M. Angers laisse toutefois entendre que Shawinigan devrait pouvoir supporter une salle de diffusion de 800 ou 900 places.

«Je considère qu’une ville qui mise énormément sur la culture se doit d’avoir un endroit où nous pouvons produire et diffuser l’art», glisse-t-il. «Nous devons donc avoir une infrastructure qui répond à ce besoin de la population. Mais d’abord et avant tout, il y a un choix financier.»

Évidemment, Mme Allard-Gignac compte bien défendre l’importance d’un centre des arts digne de ce nom à Shawinigan.

«C’est un besoin, ça fait partie de notre qualité de vie», souligne-t-elle. «Ça aide à la rétention et c’est un élément attractif.»

La conseillère n’ose pas trop s’avancer sur la réaction de la population sur cet enjeu.

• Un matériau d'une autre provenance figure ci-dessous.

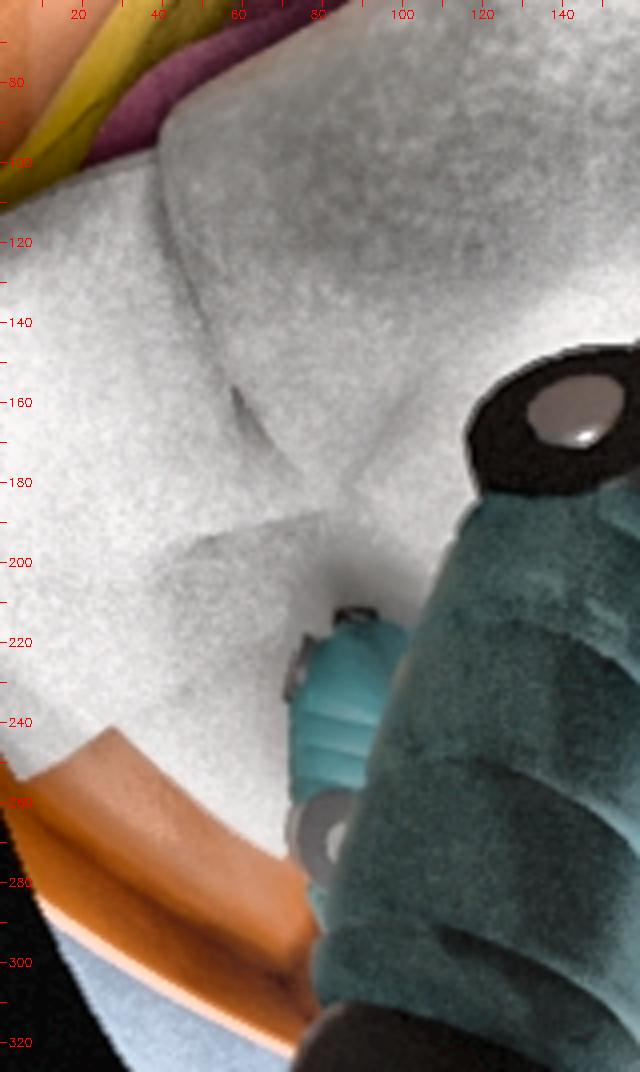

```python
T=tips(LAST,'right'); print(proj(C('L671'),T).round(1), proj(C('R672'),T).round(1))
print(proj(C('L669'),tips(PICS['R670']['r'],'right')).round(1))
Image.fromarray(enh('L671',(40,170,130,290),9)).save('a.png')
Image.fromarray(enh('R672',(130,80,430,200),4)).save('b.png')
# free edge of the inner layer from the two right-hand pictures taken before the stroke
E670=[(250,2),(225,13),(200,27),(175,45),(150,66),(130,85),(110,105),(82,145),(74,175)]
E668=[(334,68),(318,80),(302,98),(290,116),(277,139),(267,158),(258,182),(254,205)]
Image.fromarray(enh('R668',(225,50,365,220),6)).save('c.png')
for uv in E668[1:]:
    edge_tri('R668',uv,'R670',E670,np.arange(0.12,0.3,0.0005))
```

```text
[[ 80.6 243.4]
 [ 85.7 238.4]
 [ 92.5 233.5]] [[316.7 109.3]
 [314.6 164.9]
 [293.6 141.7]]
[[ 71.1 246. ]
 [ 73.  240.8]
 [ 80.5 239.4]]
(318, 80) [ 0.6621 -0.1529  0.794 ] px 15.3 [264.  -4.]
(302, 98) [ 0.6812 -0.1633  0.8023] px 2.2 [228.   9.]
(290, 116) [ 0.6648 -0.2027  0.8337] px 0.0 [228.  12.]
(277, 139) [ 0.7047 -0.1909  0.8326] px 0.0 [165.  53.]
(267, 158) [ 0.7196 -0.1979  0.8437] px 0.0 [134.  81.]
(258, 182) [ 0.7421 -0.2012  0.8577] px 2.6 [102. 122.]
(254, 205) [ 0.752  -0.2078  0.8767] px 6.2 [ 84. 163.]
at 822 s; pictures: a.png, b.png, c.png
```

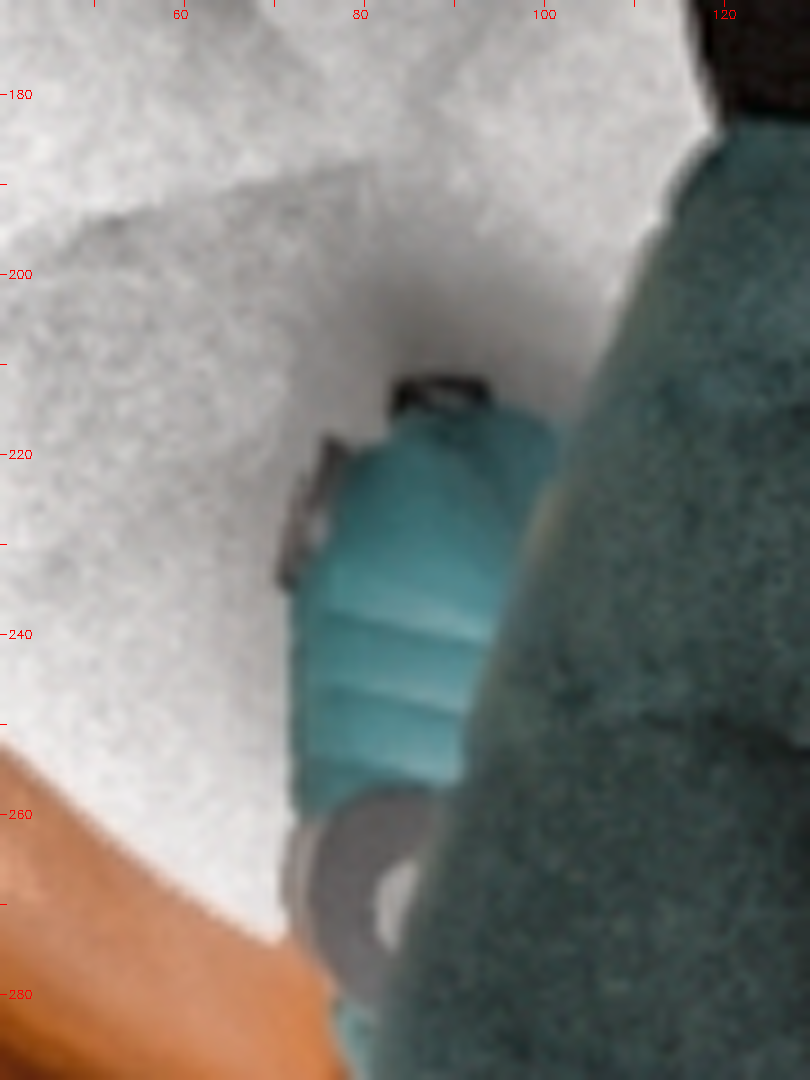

«Je pense que les citoyens tiennent au Centre des arts», réfléchit-elle. «Mais c’est sûr qu’il faut des subventions. Sans cela, c’est impensable de croire qu’on pourrait refaire un nouveau centre des arts. Si nous avons une aide de 70 %, la population sera plus encline que si nous recevons 30 %. Il y a plein de précisions que nous n’avons pas encore, de sorte que c’est difficile, pour le citoyen, de se faire une tête.»

Josette Allard-Gignac, présidente de Culture Shawinigan.

En toute logique, compte tenu de l’horizon de dix ans avancé par M. Perreault, Mme Allard-Gignac croit qu’une décision devra être arrêtée d’ici 2024.

«Faire un projet de cette envergure, ça ne se réalise pas à l’intérieur de deux ou trois ans», fait-elle remarquer. «La réalisation à elle seule peut prendre environ cinq ans. En étant rationnelle, si on se demande dans quel état sera notre centre des arts dans dix ans, il faut pratiquement prendre la décision d’ici cinq ans.»